EL VERANO HA VUELTO A FORMENTERA

La isla vuelve a vestirse con los colores del verano. Es el momento en el que la vida tranquila de sus habitantes experimenta la revolución de la llegada de los «turistas».

Hippies y pagesses

Lejos quedan los años 60, cuando la isla fue descubierta por un turismo todavía alternativo y minoritario, pero algunas cosas no han cambiado tanto desde entonces.

Si aquellos primeros visitantes buscaban un paraíso, muchos de los visitantes que ahora llegan a Formentera también buscan su paraíso; la oportunidad de, por unos días o semanas, vivir una vida distinta, conectada con el mar, con la tierra, un retorno a la esencia.

Puede que sólo sea un sueño, pero el sueño sigue ahí.

LA ISLA ENTRE LA TRADICIÓN Y LA MODERNIDAD

Ball de pagés

El empeño de Formentera, probablemente su gran reto para este siglo XXI, sea no perder su «esencia». Conservar su personalidad conservando sus tradiciones y, al mismo tiempo, no perder de vista la modernidad, el presente, y ofrecer las ventajas del mundo de hoy a sus residentes, por supuesto, pero también a estos turistas que son el motor económico de la isla.

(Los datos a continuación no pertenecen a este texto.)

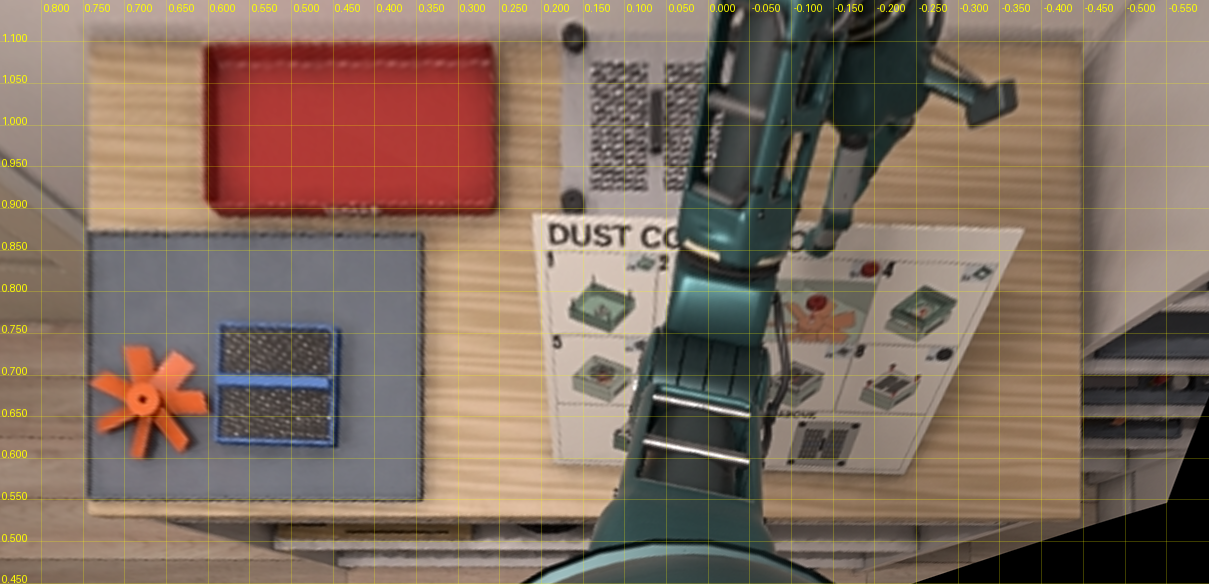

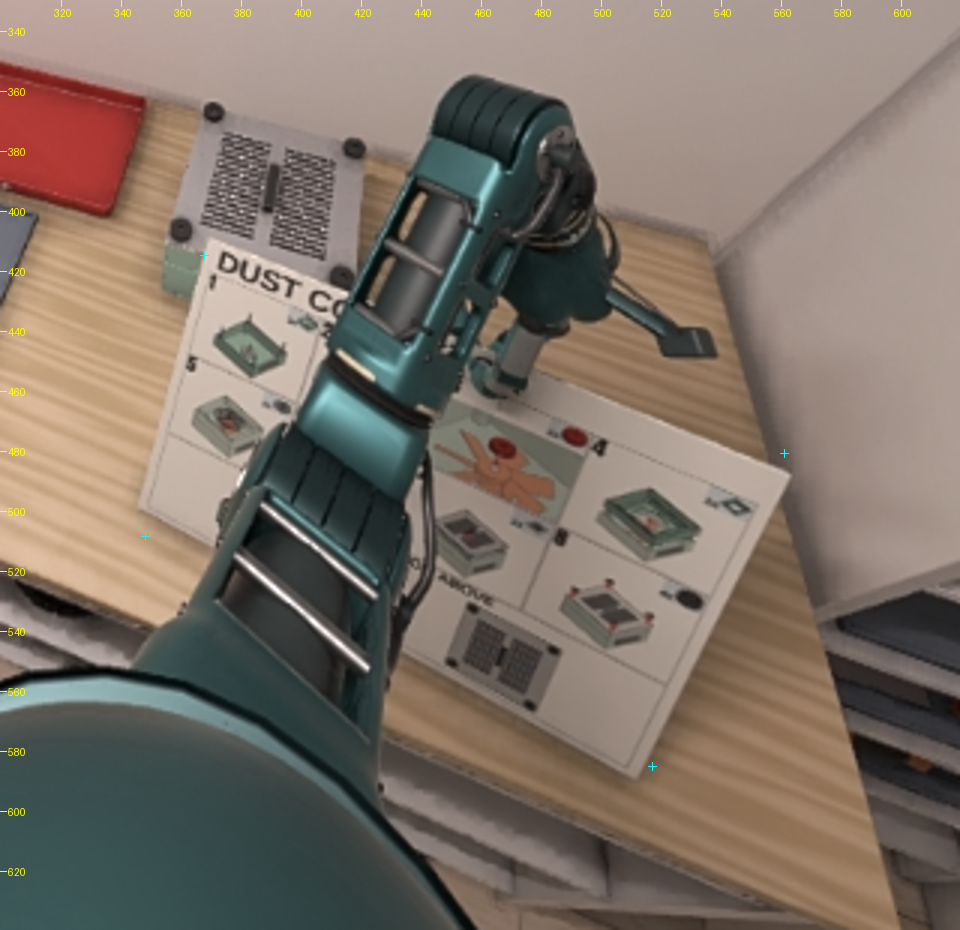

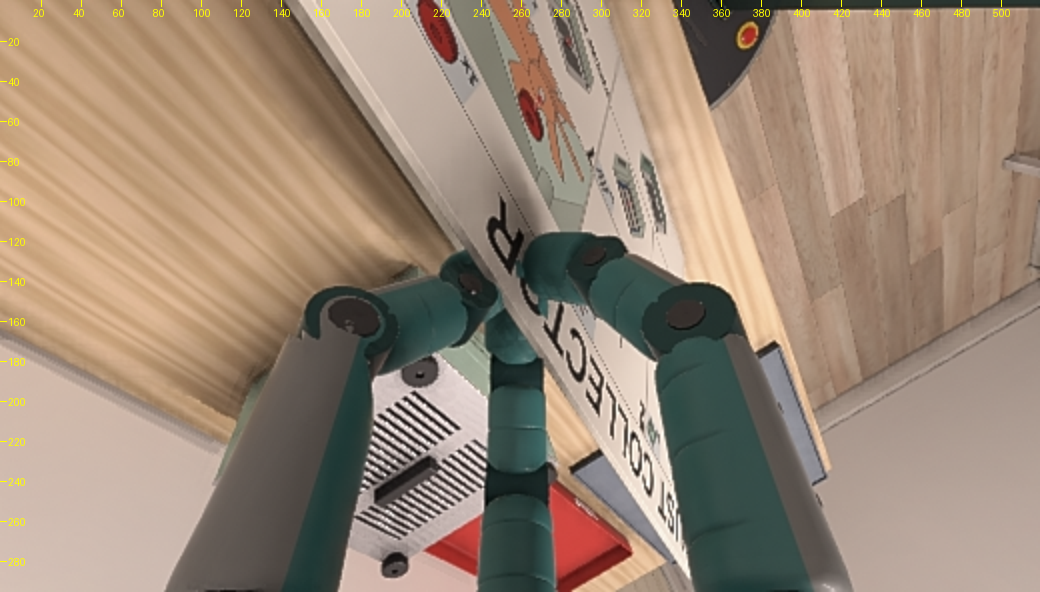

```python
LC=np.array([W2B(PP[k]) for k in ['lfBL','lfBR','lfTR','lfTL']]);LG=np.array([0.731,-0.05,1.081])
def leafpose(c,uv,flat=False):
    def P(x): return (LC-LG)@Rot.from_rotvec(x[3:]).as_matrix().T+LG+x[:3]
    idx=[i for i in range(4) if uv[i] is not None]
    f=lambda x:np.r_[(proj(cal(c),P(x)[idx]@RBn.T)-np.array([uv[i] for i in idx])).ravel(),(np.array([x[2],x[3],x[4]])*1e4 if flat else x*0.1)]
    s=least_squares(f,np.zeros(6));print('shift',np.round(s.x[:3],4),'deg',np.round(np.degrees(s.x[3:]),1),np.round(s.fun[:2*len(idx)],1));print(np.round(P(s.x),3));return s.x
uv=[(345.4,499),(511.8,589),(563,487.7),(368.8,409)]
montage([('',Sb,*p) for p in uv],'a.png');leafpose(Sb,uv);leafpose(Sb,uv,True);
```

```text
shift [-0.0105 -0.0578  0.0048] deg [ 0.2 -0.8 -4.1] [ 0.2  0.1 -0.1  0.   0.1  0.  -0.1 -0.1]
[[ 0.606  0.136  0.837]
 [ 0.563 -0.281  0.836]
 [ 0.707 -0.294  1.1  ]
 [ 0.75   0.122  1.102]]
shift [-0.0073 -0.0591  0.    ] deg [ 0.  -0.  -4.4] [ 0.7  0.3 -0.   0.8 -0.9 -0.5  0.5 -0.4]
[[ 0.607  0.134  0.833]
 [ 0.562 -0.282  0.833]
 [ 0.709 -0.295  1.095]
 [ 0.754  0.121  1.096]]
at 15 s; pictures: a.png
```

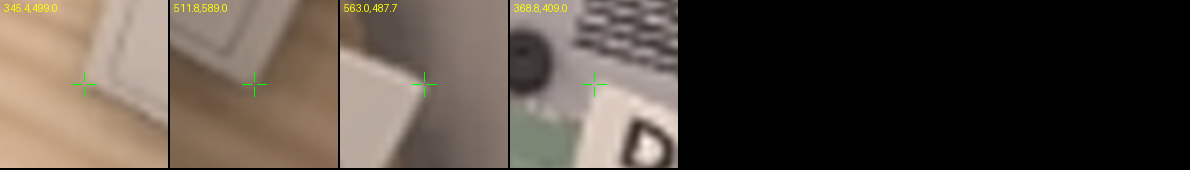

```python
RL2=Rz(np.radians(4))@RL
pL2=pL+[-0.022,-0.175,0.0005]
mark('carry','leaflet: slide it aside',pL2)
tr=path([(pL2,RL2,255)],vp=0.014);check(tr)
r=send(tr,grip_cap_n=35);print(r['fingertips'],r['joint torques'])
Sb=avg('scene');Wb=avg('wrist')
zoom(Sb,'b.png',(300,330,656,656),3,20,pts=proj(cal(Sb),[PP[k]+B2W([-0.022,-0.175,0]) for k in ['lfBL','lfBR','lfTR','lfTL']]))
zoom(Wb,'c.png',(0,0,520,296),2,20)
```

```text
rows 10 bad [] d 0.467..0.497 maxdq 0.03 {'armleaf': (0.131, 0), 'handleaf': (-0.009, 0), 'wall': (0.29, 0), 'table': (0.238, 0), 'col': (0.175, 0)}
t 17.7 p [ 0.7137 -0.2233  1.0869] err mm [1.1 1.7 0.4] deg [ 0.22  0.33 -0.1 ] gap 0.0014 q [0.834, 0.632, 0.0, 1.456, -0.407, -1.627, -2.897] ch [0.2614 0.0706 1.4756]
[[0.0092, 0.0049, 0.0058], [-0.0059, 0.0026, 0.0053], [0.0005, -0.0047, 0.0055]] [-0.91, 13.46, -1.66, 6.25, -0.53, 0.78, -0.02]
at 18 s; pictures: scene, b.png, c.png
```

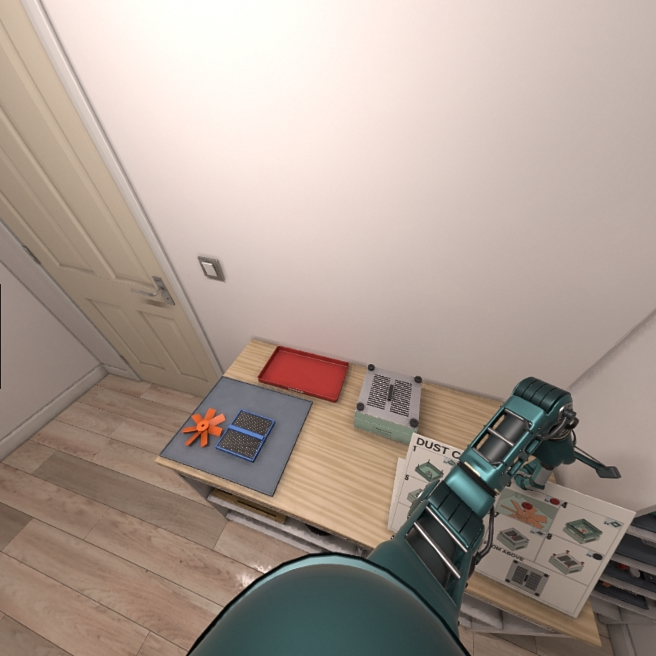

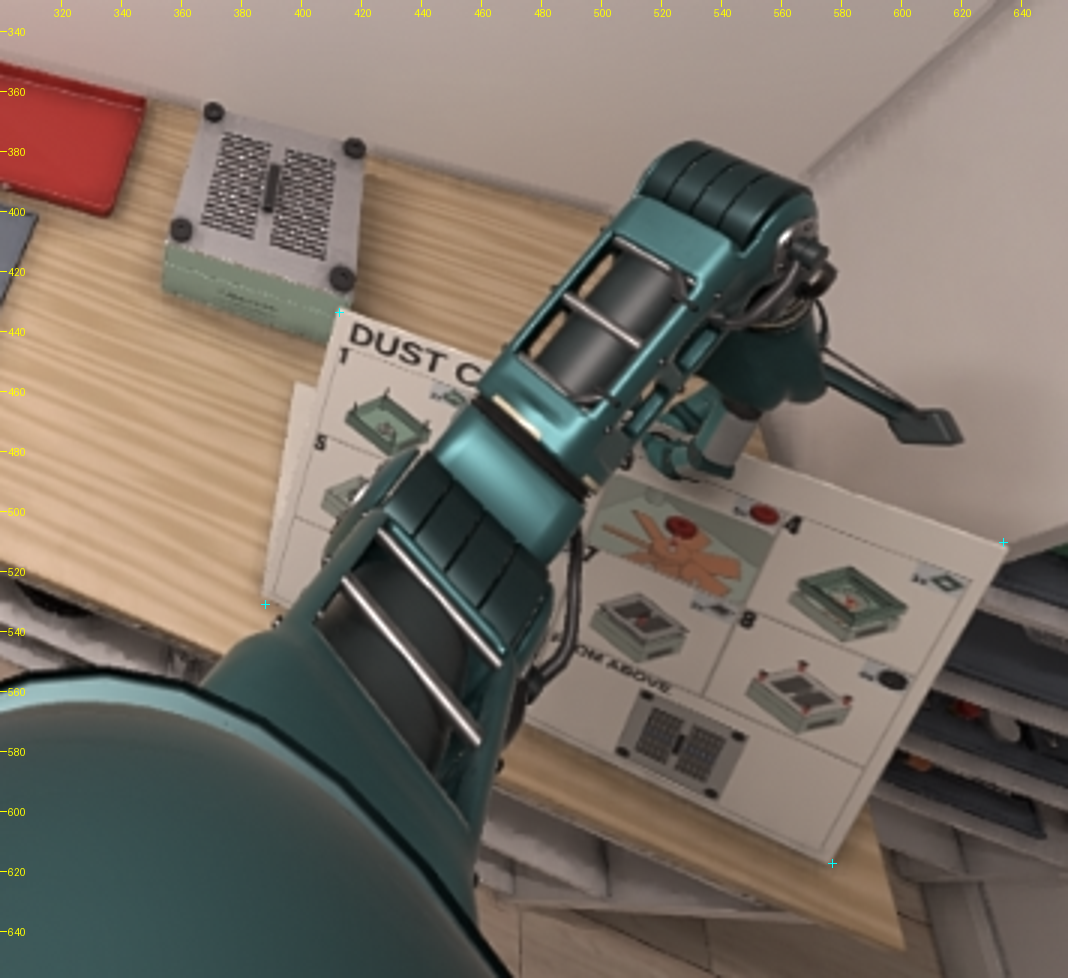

Este 2019 se ha presentado con algunas incertidumbres. El «brexit», por ejemplo, todavía no se sabe cómo va a repercutir en las costumbres de los ingleses a la hora de elegir sus destinos vacacionales, amén de la oferta abundante y, en algún caso, más económica de otros destinos mediterráneos. Pero Formentera sigue siendo el destino favorito de visitantes nuevos y, sobretodo, de quienes son fieles, año tras año, a su cita con la isla.

FORMENTERA, SOBRETODO, EL AMOR AL MAR

Más allá de hábitos o tendencias, más allá de los avatares económicos, Formentera representa, sobretodo, el amor al mar.

La isla tiene su razón de ser en ese Mediterráneo al que se asoman sus playas y calas, que iluminan sus faros, con sus aguas únicas gracias a la Posidonia, esa pradera subacuática que, con creciente celo, se quiere y debe proteger. Porque la masificación tiene sus peligros: demasiada gente, demasiados barcos…, a menos que unos y otros sepan actuar con el respeto que la Naturaleza merece.

El amor a un lugar significa respetarlo, cuidarlo, disfrutarlo desde el placer de descubrir sus tesoros

Así, pues, ¡¡¡bienvenido verano!!!!, ¡¡¡bienvenidos a Formentera!!!!.